Sluit het netsnoer van de printer rechtstreeks aan op een stopcontact dat op de juiste wijze is
geaard. Zorg dat beide uiteinden van het snoer goed zijn aangesloten. Vraag een elektricien om
het stopcontact na te kijken als u niet weet of dit is geaard.
WAARSCHUWING: Om het risico op brand of een elektrisch schok te voorkomen, gebruikt u
verlengsnoeren, stekkerdozen of stekkers niet langer dan 90 dagen. Als er geen permanente
wandcontactdoos geïnstalleerd kan worden, gebruikt u een fabrieksklaar verlengsnoer met de juiste
gauge per printer of multifunctionele printer. Volg altijd de nationale en plaatselijke richtlijnen voor
gebouwen, brandveiligheid en elektriciteit met betrekking tot snoerlengte, geleiderformaat, aarding
en bescherming.
Sluit de printer niet via een adapter aan op een stopcontact dat niet is geaard.
Controleer of de printer is aangesloten op een stopcontact met de juiste netspanning. Bekijk de
elektrische specificaties van de printer eventueel samen met een elektricien.
Plaats de printer niet op een plek waar mensen op het netsnoer kunnen gaan staan.
Plaats geen voorwerpen op het netsnoer.
Verwijder het netsnoer niet of sluit het niet aan terwijl de aan/uit-schakelaar in de stand Aan
staat.
Vervang het netsnoer als het gerafeld of versleten is.
Om elektrische schokken en beschadiging van het netsnoer te voorkomen, moet u de stekker
vastpakken bij het verwijderen van het netsnoer.
Het netsnoer is met een stekker op de achterkant van de printer aangesloten. Mocht het nodig zijn
om de alle stroom naar de printer uit te schakelen, dan haalt u het netsnoer uit de wandcontactdoos.
Uitschakelen in een noodgeval
Als een van de volgende omstandigheden optreedt, schakelt u de printer onmiddellijk uit en haalt u
de stekker uit het stopcontact.
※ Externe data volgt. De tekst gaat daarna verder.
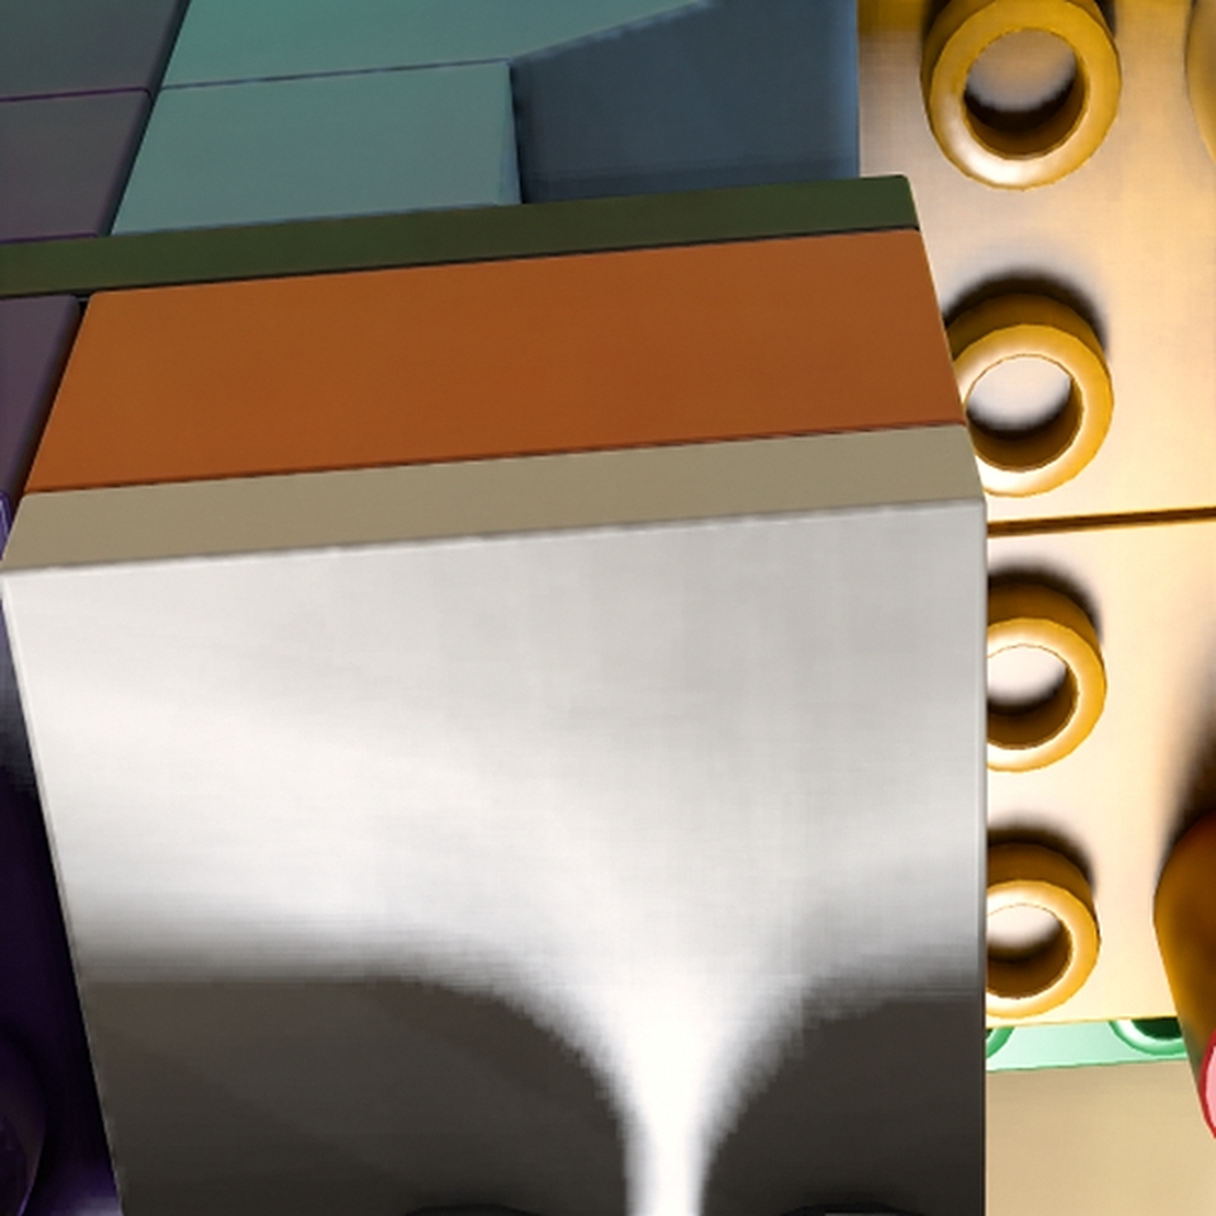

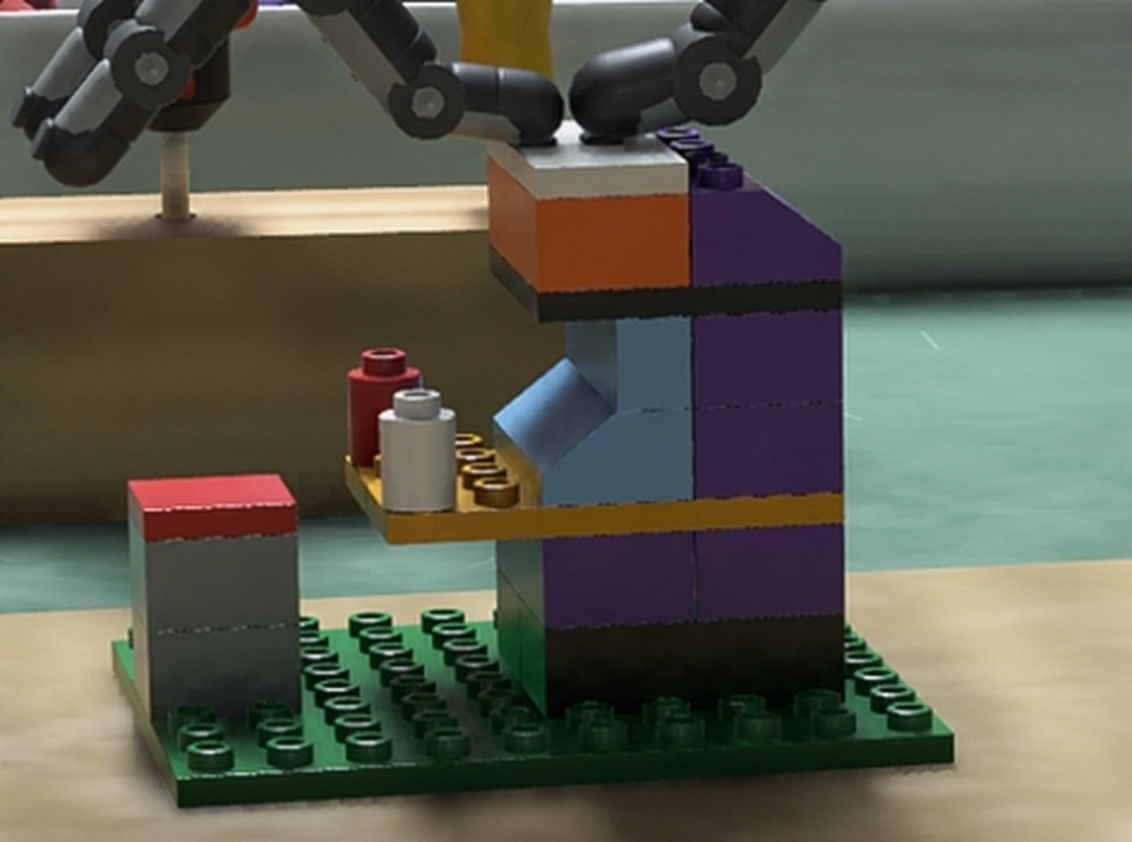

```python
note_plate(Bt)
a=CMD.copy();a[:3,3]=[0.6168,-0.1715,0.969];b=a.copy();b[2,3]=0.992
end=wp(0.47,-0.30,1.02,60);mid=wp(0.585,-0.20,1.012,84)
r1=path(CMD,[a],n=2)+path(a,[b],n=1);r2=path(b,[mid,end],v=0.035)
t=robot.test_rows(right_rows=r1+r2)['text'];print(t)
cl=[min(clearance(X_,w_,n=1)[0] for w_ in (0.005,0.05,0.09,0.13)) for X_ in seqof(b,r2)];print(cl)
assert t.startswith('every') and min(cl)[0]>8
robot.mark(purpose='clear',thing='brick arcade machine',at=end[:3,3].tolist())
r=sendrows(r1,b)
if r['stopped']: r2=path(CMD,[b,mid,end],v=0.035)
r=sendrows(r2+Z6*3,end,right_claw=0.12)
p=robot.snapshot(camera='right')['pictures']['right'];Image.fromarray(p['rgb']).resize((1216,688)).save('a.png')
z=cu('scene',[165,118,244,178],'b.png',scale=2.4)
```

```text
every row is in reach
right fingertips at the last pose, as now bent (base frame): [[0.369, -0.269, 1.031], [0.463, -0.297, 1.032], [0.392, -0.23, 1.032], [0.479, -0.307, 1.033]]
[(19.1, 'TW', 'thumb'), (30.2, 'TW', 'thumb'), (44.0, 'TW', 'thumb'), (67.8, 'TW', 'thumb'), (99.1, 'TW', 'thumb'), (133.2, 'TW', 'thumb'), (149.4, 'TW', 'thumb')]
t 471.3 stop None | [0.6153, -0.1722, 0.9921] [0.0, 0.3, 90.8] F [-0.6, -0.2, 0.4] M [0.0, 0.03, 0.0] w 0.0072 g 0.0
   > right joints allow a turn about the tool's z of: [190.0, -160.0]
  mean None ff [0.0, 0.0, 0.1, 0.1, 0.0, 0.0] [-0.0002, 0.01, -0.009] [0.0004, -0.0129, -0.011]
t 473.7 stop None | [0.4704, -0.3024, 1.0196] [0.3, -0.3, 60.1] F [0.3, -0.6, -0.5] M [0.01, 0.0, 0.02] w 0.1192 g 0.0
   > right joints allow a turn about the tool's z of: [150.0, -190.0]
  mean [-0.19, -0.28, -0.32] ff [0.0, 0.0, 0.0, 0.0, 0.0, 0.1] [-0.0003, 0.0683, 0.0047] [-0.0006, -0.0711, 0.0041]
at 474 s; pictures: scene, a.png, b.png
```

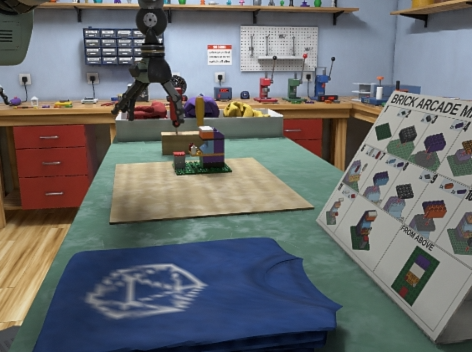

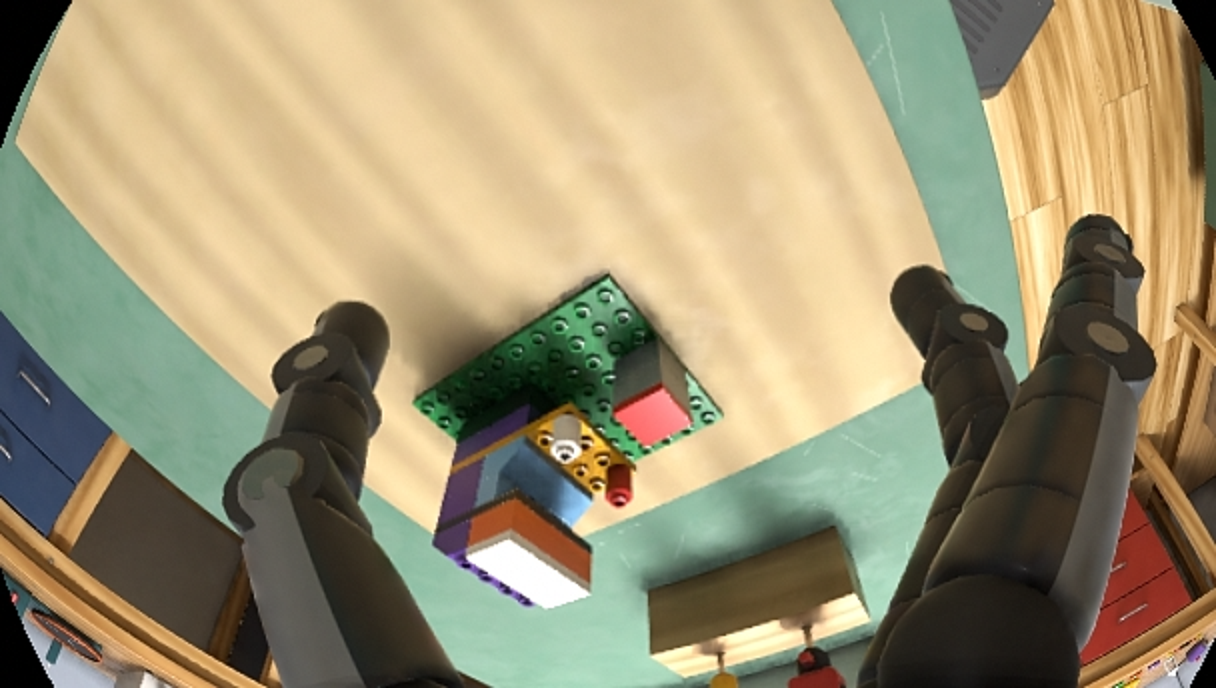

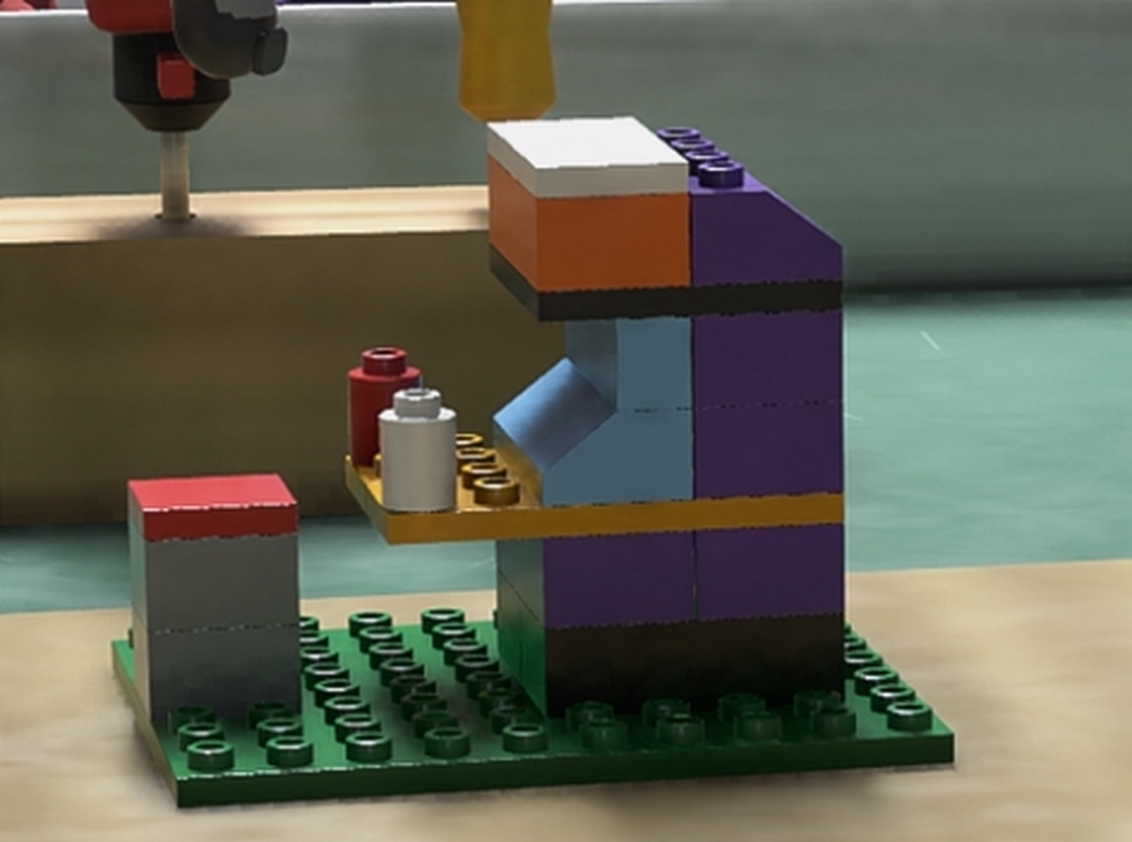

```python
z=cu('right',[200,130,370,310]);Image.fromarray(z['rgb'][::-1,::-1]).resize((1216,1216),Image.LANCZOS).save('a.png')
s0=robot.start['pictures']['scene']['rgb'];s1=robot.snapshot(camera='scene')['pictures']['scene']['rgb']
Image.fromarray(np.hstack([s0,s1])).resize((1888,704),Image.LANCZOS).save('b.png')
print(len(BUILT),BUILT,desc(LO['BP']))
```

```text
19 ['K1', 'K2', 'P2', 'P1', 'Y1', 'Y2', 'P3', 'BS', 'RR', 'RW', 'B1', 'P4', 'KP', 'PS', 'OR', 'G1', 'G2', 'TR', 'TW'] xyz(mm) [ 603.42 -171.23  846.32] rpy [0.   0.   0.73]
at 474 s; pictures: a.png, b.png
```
Neem in de volgende gevallen contact op met een erkende
Xerox-servicevertegenwoordiger om het probleem te corrigeren:
De apparatuur geeft ongewone geuren af of maakt ongewone geluiden.
Het netsnoer is beschadigd of gerafeld.
Een aardlekschakelaar, een zekering of een andere veiligheidsvoorziening heeft de
stroomtoevoer onderbroken.
Er is vloeistof in de printer terechtgekomen.
De printer is blootgesteld aan water.
Een onderdeel van de printer is beschadigd.